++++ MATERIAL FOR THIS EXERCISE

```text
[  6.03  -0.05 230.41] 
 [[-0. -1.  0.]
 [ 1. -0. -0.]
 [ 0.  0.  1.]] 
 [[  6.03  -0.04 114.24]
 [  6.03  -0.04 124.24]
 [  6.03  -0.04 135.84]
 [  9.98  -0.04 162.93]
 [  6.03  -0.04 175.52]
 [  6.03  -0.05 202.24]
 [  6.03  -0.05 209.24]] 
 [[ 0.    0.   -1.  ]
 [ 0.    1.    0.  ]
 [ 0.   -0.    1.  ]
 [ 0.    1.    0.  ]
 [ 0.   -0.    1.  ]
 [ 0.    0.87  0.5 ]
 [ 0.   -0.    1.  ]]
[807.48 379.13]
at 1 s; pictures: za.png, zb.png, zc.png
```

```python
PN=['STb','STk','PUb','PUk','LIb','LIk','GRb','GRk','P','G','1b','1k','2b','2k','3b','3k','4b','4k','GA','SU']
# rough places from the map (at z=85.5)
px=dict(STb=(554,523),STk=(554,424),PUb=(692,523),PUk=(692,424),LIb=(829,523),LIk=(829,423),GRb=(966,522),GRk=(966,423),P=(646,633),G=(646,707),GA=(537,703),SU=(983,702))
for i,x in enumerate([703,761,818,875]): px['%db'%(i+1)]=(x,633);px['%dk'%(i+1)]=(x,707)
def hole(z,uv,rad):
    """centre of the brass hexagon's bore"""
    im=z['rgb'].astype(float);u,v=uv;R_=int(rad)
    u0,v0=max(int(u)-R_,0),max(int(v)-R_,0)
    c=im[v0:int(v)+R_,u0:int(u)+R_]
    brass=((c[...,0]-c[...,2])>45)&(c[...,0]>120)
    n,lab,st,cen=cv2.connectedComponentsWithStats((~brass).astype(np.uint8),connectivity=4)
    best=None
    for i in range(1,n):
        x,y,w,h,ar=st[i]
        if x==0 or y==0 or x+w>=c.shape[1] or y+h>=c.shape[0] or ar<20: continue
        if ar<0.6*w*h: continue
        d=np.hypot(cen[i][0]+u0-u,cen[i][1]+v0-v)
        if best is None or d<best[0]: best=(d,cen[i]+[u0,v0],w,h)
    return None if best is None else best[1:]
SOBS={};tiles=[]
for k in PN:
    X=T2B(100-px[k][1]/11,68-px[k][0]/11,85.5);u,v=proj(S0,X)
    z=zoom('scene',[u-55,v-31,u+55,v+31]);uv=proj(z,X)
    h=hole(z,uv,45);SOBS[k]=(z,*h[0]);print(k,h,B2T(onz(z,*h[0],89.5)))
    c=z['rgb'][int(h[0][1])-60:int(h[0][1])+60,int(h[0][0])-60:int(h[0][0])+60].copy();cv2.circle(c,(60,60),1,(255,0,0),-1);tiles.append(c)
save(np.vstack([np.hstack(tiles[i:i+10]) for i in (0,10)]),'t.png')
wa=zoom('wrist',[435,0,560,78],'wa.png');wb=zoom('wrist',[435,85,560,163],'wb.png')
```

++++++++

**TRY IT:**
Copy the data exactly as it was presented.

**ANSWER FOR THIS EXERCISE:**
```text
[  6.03  -0.05 230.41] 
 [[-0. -1.  0.]
 [ 1. -0. -0.]
 [ 0.  0.  1.]] 
 [[  6.03  -0.04 114.24]
 [  6.03  -0.04 124.24]
 [  6.03  -0.04 135.84]
 [  9.98  -0.04 162.93]
 [  6.03  -0.04 175.52]
 [  6.03  -0.05 202.24]
 [  6.03  -0.05 209.24]] 
 [[ 0.    0.   -1.  ]
 [ 0.    1.    0.  ]
 [ 0.   -0.    1.  ]
 [ 0.    1.    0.  ]
 [ 0.   -0.    1.  ]
 [ 0.    0.87  0.5 ]
 [ 0.   -0.    1.  ]]
[807.48 379.13]
at 1 s; pictures: za.png, zb.png, zc.png
```

```python
PN=['STb','STk','PUb','PUk','LIb','LIk','GRb','GRk','P','G','1b','1k','2b','2k','3b','3k','4b','4k','GA','SU']
# rough places from the map (at z=85.5)
px=dict(STb=(554,523),STk=(554,424),PUb=(692,523),PUk=(692,424),LIb=(829,523),LIk=(829,423),GRb=(966,522),GRk=(966,423),P=(646,633),G=(646,707),GA=(537,703),SU=(983,702))
for i,x in enumerate([703,761,818,875]): px['%db'%(i+1)]=(x,633);px['%dk'%(i+1)]=(x,707)
def hole(z,uv,rad):
    """centre of the brass hexagon's bore"""
    im=z['rgb'].astype(float);u,v=uv;R_=int(rad)
    u0,v0=max(int(u)-R_,0),max(int(v)-R_,0)
    c=im[v0:int(v)+R_,u0:int(u)+R_]
    brass=((c[...,0]-c[...,2])>45)&(c[...,0]>120)
    n,lab,st,cen=cv2.connectedComponentsWithStats((~brass).astype(np.uint8),connectivity=4)
    best=None
    for i in range(1,n):
        x,y,w,h,ar=st[i]
        if x==0 or y==0 or x+w>=c.shape[1] or y+h>=c.shape[0] or ar<20: continue
        if ar<0.6*w*h: continue
        d=np.hypot(cen[i][0]+u0-u,cen[i][1]+v0-v)
        if best is None or d<best[0]: best=(d,cen[i]+[u0,v0],w,h)
    return None if best is None else best[1:]
SOBS={};tiles=[]
for k in PN:
    X=T2B(100-px[k][1]/11,68-px[k][0]/11,85.5);u,v=proj(S0,X)
    z=zoom('scene',[u-55,v-31,u+55,v+31]);uv=proj(z,X)
    h=hole(z,uv,45);SOBS[k]=(z,*h[0]);print(k,h,B2T(onz(z,*h[0],89.5)))
    c=z['rgb'][int(h[0][1])-60:int(h[0][1])+60,int(h[0][0])-60:int(h[0][0])+60].copy();cv2.circle(c,(60,60),1,(255,0,0),-1);tiles.append(c)
save(np.vstack([np.hstack(tiles[i:i+10]) for i in (0,10)]),'t.png')
wa=zoom('wrist',[435,0,560,78],'wa.png');wb=zoom('wrist',[435,85,560,163],'wb.png')
```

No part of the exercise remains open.